Em 2001, o empresário Fábio Bueno Netto concebeu a ideia de vender livros a preços acessíveis através de máquinas similares às de refrigerantes e salgadinhos. O objetivo era instalar esses equipamentos em locais de grande fluxo de pessoas, comercializando obras que já não estivessem protegidas por direitos autorais. Depois de uma negociação de dois anos com o Metrô, a primeira máquina foi instalada na estação São Joaquim, em março de 2003.

Até 2019, o Metrô contava com essas máquinas dentro de algumas estações. Por meio de nota publicada no Facebook2 2 Disponível em: https://www.facebook.com/maquinadelivros/. Acesso em: 08 ago. 2019. , a empresa informou que encerrou as operações no Metrô por decisão deste. É possível encontrar aparelhos inoperantes nas estações.

Algumas máquinas seguiam o modelo de “Pague quanto acha que vale”, com pagamento mínimo de R$ 2,00, porque o equipamento só tinha entrada de cédulas. Era possível encontrar livros de diversos gêneros: ficção, gastronomia, filosofia, negócios, humor, religião, dentre outros.

Instituto Brasil Leitor (IBL): Embarque na Leitura (2004-2012)

O Embarque na Leitura era um projeto do Instituto Brasil Leitor (IBL) patrocinado pela AES Eletropaulo e empresas do Grupo Usiminas. Consistia na instalação de bibliotecas dentro das estações do Metrô, a fim de facilitar o acesso e empréstimo gratuito de livros.
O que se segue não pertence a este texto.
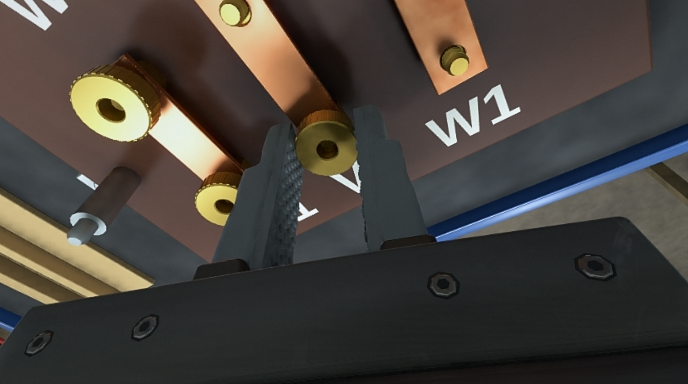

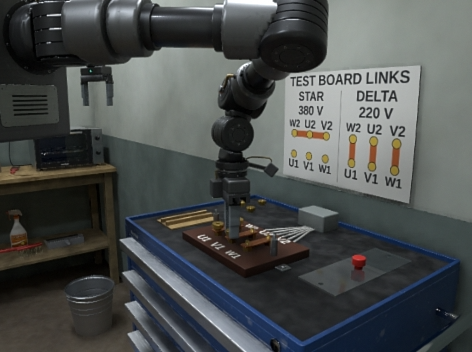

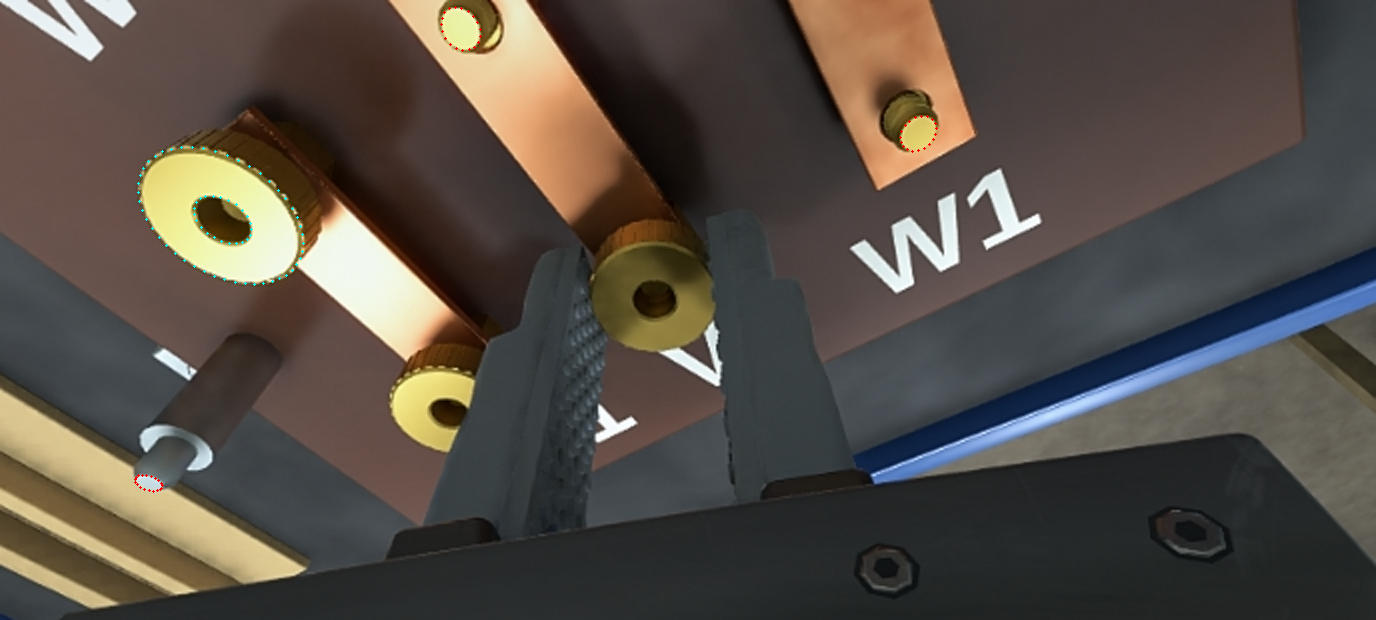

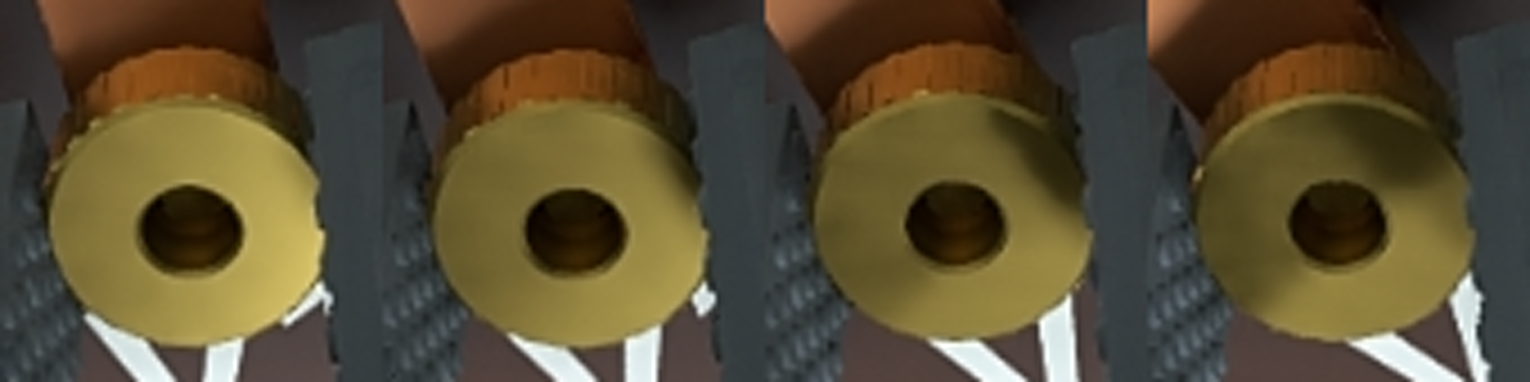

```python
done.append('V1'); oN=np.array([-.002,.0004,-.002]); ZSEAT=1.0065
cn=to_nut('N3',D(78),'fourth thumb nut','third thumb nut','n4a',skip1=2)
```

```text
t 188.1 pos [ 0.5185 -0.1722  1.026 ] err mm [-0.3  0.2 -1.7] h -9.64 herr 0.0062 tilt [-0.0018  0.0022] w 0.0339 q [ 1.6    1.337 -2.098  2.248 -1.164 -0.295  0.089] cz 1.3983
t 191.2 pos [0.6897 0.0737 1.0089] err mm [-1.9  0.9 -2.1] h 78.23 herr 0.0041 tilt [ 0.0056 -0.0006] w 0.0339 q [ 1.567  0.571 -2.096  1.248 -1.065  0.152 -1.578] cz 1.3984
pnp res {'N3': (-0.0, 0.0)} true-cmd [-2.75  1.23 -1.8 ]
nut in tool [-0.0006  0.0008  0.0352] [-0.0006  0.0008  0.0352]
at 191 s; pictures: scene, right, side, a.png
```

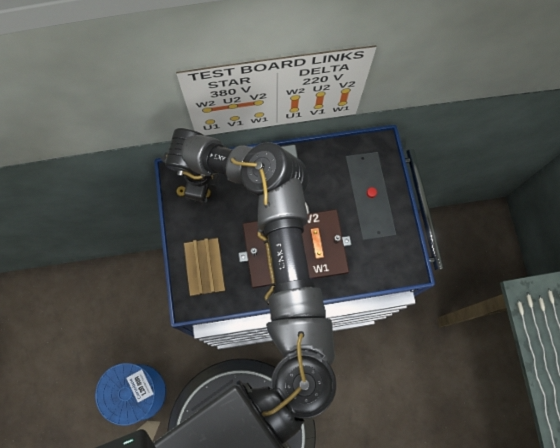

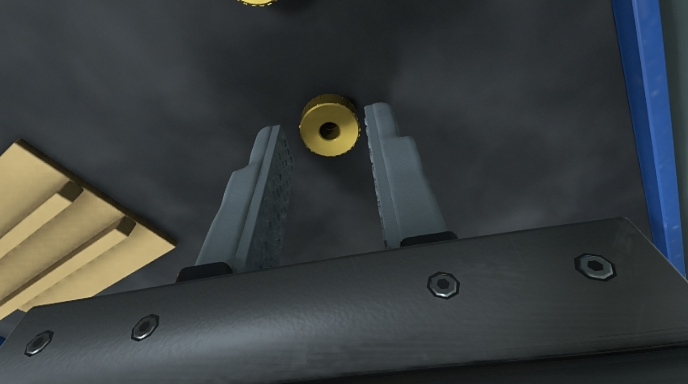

A primeira biblioteca foi inaugurada na estação Paraíso, da Linha 2-Verde, em 2004.

O acervo contava com best-sellers, literatura brasileira, autoajuda, infantojuvenil, romance, filosofia, religião, ciências sociais, linguística, artes, história e livros em braile. O projeto tinha procedimento simples de cadastro e chegou a ter mais de vinte mil associados. A bibliotecária era responsável por procurar os exemplares nas estantes e efetuar os empréstimos - que duravam dez dias, com possibilidade de renovação -, enquanto os passageiros aguardavam do lado de fora. Além do empréstimo de livros, o Embarque na Leitura realizava eventos ligados à literatura, como contação de história, bate-papos e tarde de autógrafos.

O projeto chegou a instalar cinco bibliotecas, nas seguintes estações: Paraíso (Linha 1-Azul e Linha 2-Verde), Santa Cecília e Tatuapé (Linha 3-Vermelha), Brás (Companhia Paulista de Trens Metropolitanos - CPTM) e Sacomã (de ônibus). O fim do projeto ocorreu em 2012, por falta de financiamento.

Indústria Brasileira de Árvores (Ibá): Circule um Livro (2022-2023)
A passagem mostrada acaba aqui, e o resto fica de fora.